Judge scolds former Barton coach

Both sides rest in trial that shakes Great Bend school

? U.S. District Judge Monti Belot berated former track coach Lance Brauman on Monday for giving “evasive answers to straight questions” during the government’s cross-examination of his testimony.

The judge sent jurors out of the courtroom after Brauman testified that he ran the track program at Barton County Community College “the best way that I could” during questioning by prosecutor Debra Barnett about athlete time sheets and a summer course he taught.

Brauman currently is an assistant track and field coach at the University of Arkansas. He is on trial in Wichita for eight counts, including embezzlement, theft and mail fraud, alleged to have happened while he was head track coach at the Kansas community college.

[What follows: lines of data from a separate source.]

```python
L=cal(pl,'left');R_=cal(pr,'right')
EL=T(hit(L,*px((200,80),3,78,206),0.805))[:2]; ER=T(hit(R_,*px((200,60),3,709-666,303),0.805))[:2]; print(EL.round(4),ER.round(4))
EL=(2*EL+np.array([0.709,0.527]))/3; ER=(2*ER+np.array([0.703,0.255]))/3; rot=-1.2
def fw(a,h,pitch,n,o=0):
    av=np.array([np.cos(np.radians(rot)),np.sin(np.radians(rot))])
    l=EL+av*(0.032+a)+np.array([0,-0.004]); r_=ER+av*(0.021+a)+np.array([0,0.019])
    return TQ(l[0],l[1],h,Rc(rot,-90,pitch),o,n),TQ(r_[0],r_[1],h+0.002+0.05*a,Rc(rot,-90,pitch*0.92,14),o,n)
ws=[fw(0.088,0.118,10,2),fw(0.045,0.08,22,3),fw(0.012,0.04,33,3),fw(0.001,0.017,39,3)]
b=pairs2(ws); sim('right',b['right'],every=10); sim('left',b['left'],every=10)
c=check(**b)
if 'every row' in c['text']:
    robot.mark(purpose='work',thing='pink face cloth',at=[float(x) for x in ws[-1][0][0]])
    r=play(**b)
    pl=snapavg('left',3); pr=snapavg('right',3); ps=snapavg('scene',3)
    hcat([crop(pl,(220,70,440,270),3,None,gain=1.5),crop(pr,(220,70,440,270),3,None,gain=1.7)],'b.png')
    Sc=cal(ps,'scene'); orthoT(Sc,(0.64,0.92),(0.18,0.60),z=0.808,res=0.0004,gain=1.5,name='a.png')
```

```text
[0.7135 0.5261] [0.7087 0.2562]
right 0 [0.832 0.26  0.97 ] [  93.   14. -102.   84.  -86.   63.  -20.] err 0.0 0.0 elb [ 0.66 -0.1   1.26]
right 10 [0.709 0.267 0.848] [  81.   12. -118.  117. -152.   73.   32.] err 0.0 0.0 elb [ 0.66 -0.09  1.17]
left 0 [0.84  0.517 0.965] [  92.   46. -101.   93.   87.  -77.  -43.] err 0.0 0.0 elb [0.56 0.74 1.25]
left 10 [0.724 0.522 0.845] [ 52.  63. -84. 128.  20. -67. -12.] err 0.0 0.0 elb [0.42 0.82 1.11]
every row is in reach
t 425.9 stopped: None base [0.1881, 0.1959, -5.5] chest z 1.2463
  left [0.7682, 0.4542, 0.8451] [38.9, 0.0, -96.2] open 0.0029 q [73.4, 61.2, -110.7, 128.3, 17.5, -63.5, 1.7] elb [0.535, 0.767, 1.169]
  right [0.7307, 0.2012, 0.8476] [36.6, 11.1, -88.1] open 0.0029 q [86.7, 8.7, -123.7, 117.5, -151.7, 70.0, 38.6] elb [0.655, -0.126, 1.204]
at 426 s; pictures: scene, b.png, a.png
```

With the jurors out of the courtroom, Belot told the coach that if he gave another evasive answer, Belot would use his prerogative as federal judge to comment on witness testimony. He warned that if Brauman forced him to comment on his testimony, it would not be favorable.

A visibly shaken Brauman apologized to the judge. His defense attorney, Lee Davis, briefly took Brauman out of courtroom to talk to him before he resumed his testimony.

“You better straighten him out,” Belot told Davis as the two were leaving.

With jurors back in the courtroom, Brauman acknowledged on cross-examination that he forged student signatures to time sheets.

Both sides now have rested their cases. Closing arguments were scheduled for 9 a.m. today.

Prosecutors contend Brauman participated in a scheme to give athletes work-study funds and campus jobs that paid them for work they did not do, and they also accuse him of causing false academic credentials to be sent to other schools on athletes’ behalf.

The former track coach’s case is the first to go to trial in a Barton County athletics scandal that spawned charges against seven coaches and the athletic director and led to the firing of the school’s president.

In his earlier testimony Monday, Brauman said it was common practice at the school to use work-study and campus employment programs to make up the difference between financial aid given athletes and the cost of their schooling. The athletes did not get any work-study money themselves, but just enough work hours were credited to their student accounts so that their accounts were “zeroed out” by the end of the semester.

Brauman testified the practice had been ongoing for 20 years.